I am a cabinet maker and have made plenty of furniture, roofed houses, and built them.    I lived in one of those tar paper shacks for a couple of years when my Father didn't make enough as a school teacher to afford otherwise.   My mother made my clothes and as an Indian I am required to hand make my ceremonial regalia.   All done from a sense of prayer and respect for that which makes it possible for me to be clothed including the plant and animal.  
 
You make a lot of comments that you don't know much about when it comes to where I have come from and done.   I didn't grow up in the same place as you and neither did you me.  I can remember when the highway patrol welcomed Brits to California but turned away Okies at the border.   You should give up being so middle class about it all and come down here and get to know us folks.  We are very nice people and would give you a spot of tea and some fry bread although we wouldn't give you a beer.  We don't drink.
 
REH
 
----- Original Message -----

Ray,

Don't think George ever mentioned the invisible hand. Certainly not in his major books. I must say I can't understand the difficulty about the concept of the invisible hand.

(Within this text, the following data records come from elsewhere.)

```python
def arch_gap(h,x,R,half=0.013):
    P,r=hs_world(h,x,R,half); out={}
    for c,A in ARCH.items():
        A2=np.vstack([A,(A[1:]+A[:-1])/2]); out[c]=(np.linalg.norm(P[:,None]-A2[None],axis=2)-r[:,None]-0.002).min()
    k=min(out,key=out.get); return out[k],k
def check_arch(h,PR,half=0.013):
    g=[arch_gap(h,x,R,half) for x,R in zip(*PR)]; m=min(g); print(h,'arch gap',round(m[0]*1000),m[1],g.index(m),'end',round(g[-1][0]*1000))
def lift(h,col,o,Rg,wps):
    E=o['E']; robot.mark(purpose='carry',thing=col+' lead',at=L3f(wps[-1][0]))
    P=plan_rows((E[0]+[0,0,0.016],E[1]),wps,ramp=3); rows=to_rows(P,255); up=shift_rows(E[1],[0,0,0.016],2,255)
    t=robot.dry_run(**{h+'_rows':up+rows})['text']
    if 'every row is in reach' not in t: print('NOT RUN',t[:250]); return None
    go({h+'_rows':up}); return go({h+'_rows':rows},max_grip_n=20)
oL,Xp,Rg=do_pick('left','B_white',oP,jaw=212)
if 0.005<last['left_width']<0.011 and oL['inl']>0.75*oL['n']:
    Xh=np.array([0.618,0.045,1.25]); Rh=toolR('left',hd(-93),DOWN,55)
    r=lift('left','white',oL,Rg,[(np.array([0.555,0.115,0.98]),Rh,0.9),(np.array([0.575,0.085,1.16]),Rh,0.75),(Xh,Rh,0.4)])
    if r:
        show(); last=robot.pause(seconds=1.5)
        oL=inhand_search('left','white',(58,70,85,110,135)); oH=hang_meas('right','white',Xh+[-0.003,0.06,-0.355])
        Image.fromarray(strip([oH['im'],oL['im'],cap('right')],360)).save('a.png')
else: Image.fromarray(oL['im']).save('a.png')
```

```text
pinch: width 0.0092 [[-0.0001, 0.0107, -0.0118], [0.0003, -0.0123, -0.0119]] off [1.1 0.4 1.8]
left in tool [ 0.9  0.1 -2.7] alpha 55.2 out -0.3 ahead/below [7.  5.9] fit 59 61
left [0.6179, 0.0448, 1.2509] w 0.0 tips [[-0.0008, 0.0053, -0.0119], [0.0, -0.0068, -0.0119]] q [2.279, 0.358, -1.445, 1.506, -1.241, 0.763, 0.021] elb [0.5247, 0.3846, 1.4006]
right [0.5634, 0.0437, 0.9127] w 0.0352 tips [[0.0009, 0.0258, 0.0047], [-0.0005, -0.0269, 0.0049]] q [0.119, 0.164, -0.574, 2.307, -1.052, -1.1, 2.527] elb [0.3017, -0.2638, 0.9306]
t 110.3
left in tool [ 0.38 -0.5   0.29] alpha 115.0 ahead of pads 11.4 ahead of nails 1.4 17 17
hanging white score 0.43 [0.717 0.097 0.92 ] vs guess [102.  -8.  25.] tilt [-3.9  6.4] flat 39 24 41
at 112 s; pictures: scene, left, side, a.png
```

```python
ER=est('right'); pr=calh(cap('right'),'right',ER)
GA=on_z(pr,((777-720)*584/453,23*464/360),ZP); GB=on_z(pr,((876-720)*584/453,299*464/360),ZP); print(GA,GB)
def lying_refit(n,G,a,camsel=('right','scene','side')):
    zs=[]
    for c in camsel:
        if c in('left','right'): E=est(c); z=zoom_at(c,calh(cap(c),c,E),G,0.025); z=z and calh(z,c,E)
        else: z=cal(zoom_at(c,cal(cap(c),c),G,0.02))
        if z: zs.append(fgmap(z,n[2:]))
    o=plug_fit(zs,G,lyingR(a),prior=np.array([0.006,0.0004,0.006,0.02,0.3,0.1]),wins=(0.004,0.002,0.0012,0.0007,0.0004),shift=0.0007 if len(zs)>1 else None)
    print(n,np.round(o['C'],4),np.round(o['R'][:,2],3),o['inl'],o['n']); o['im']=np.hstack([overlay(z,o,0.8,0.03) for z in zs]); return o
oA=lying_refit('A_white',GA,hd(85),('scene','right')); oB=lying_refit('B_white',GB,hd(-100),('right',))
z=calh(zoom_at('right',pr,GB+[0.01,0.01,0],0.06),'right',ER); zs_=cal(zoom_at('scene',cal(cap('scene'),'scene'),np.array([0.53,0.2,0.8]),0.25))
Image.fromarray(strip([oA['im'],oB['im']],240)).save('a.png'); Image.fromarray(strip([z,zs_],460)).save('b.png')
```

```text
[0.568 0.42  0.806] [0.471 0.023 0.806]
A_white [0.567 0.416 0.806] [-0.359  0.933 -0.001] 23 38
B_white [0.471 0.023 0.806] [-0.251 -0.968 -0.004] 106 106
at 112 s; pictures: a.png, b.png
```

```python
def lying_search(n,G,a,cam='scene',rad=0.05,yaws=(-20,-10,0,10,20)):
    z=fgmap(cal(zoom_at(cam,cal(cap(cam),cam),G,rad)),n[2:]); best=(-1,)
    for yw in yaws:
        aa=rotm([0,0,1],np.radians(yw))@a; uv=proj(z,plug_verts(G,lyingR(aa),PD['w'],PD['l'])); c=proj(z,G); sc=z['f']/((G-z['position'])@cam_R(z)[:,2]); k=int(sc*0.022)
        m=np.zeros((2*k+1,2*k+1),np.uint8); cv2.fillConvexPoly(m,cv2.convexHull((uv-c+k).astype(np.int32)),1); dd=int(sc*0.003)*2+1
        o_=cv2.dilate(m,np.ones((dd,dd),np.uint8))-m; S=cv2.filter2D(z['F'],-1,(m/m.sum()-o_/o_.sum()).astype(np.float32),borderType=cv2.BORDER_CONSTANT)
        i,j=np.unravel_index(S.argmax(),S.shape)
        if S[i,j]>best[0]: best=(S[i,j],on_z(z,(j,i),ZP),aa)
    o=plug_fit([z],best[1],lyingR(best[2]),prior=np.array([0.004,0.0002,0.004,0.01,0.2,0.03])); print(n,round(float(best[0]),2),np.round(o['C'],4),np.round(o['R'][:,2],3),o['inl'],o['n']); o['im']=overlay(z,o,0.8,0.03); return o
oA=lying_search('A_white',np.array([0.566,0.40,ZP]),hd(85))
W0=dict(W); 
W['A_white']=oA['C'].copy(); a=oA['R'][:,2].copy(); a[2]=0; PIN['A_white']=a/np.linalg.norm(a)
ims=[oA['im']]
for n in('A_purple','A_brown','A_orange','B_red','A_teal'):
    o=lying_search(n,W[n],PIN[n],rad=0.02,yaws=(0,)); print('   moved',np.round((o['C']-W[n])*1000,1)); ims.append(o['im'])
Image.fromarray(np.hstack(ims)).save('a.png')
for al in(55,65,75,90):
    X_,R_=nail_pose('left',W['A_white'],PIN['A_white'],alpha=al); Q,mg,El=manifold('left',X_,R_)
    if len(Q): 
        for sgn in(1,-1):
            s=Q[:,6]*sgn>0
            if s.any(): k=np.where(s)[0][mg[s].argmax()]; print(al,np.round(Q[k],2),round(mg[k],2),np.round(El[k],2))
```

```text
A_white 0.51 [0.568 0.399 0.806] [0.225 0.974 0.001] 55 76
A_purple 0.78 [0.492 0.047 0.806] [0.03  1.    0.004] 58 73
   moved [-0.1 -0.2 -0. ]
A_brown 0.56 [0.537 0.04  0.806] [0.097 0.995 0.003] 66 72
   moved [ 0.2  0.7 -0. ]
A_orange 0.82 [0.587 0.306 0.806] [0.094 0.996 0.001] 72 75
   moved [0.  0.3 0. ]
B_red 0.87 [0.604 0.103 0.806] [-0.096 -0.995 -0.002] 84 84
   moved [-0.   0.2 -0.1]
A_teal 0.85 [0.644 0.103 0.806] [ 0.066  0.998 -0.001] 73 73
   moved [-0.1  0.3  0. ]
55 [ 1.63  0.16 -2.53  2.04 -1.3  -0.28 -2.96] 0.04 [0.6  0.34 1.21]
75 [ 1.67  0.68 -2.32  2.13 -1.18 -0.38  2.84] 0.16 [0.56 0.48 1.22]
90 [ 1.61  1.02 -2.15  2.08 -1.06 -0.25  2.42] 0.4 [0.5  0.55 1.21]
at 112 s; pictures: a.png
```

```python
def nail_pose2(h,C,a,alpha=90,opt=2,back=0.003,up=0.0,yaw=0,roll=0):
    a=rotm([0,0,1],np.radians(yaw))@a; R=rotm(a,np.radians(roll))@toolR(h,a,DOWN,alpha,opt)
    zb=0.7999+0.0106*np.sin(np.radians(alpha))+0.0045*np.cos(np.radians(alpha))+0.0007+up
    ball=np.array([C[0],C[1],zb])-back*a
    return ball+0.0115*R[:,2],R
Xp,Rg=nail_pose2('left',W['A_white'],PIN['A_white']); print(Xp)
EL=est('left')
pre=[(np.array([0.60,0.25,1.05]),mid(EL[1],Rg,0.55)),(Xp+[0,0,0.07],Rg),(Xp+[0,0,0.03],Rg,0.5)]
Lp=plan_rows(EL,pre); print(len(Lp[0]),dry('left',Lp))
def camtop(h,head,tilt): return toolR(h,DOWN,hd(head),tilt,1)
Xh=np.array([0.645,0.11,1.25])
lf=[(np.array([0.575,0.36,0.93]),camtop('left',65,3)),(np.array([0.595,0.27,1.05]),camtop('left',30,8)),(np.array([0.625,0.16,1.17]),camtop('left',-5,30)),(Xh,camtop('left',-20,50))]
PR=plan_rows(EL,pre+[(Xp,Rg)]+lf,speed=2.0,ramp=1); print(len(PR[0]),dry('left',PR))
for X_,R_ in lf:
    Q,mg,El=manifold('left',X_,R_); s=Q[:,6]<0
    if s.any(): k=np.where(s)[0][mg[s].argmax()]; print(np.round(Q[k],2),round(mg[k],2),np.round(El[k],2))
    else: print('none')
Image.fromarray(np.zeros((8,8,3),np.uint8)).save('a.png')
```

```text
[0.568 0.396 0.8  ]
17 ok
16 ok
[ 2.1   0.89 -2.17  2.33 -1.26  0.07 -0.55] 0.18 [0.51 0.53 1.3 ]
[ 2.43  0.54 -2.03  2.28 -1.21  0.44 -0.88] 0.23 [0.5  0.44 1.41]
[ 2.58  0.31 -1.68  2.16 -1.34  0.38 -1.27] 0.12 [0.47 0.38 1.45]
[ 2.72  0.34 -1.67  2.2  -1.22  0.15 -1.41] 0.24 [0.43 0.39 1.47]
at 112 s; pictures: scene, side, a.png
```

What it says is that if each individual member of the community is better off then it can be said that the whole community is better off. Is this something difficult to understand?

Curious.

A clear understanding of what is private property, and what is common property, is absolutely essential to a free and prosperous society.

When you take time off from the chorale to make your own clothes, and build your own furniture, I will know that you don't believe in comparative advantage.